Cornelius Scully was born in the parish of Ardfield, diocese of Ross, in West Cork. His parents were Patrick Scully and Catherine nee Daly. Patrick (Padraig óg) was an active member of the United Irishmen and took part in the Battle Of The Big Cross (Shannonvale) near Clonakilty in 1798. His Gaelic poem “Cath Beal Atha Mui ’Shealaigh" is the only eye witness written account of that battle; at least it is reputedly so. Padraig óg Scully had to flee Ireland in the early 1800’s leaving his wife and three young children in the care of his parents Sean Mór and Hanora. He lived in the Boston area until his return from exile in 1814. He died two years later on 22nd April, 1816. Fr.Scully’s mother Catherine outlived him. She didn’t die until 22nd February 1866. We know she lived with him at Ballymacpierse and at Ballyrushion. He had one sister Nellie who died 7th May, 1857 and one brother Michael who died 15th October, 1886.
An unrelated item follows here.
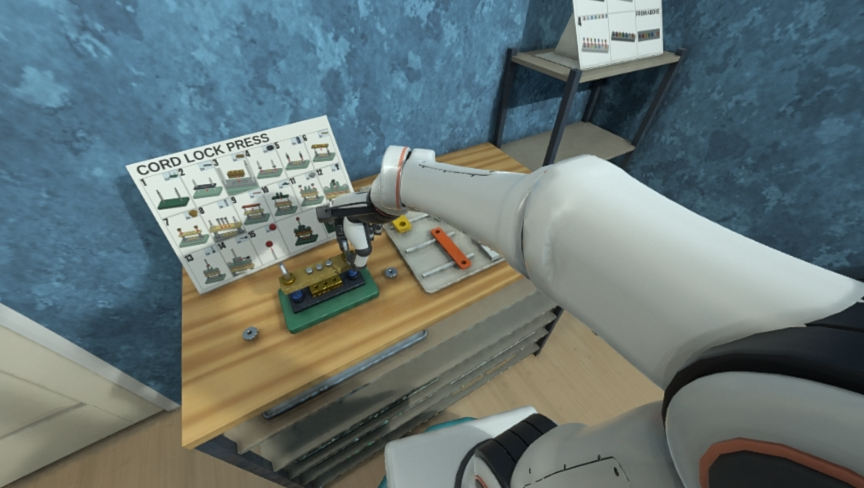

Nothing is known to this writer of Cornelius’ education. It is known, however, that he was ordained before 1824 for the diocese of Ross. At that time the dioceses of Cloyne & Ross were united.
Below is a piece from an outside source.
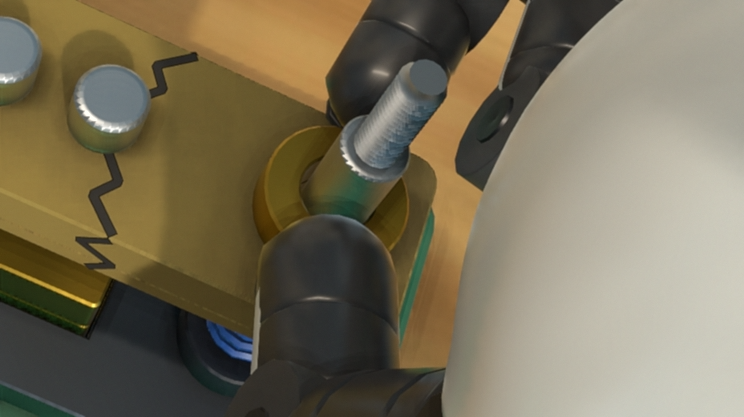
Fr.Scully’s first appointment was curate in Cobh. In 1824, the Catholic Association sought submissions on the numbers of Catholic schools in each parish. Cobh was among the parishes that forwarded returns. These were compiled by Rev.Cornelius Scully. The text of his submission was published in the Southern Reporter, 6 May, 1824.
In a letter to his grandfather written in Cobh, June 22nd, 1828, Fr.Scully states, “We are fighting the battles of the Lord with the Biblicals and are defeating them in all directions". As you will notice, this was before the National Schools Act (1831). The Kildare Place Society offered free places in their Protestant schools to poor Catholics. Sometimes this was seen as Proselytism. To counteract this behaviour, Dr.Coppinger, Bishop Of Cloyne and Ross, residing at Mt.Crozier, Cobh, decided to erect free schools in Cobh in 1829.
Fr.Cornelius Scully and Fr.Matt Horgan, the famous parish priest of Blarney, were asked by the Bishop to arrange the provision of a suitable site, the drawing of plans and to oversee the construction. In February, 1829, Frs.Scully and Horgan met the landlord, Mr.Smith Barry and his agent Mr.Reeves at Fota and asked him for a site for new schools for the education of the poor of Cobh. We are told they were received respectfully, though Mr.Smith Barry did make some objections to Fr.Scully for opposing him sometime before at a meeting in Cobh and, also, for inducing his Tenantry to vote against him at the Coroner’s election. However, he had no objection to the education of the poor and granted permission to quarry on his property, wheresoever the school—houses may be built and moreover was rather inclined to grant the site, provided it did not interfere with his new plan of improvement.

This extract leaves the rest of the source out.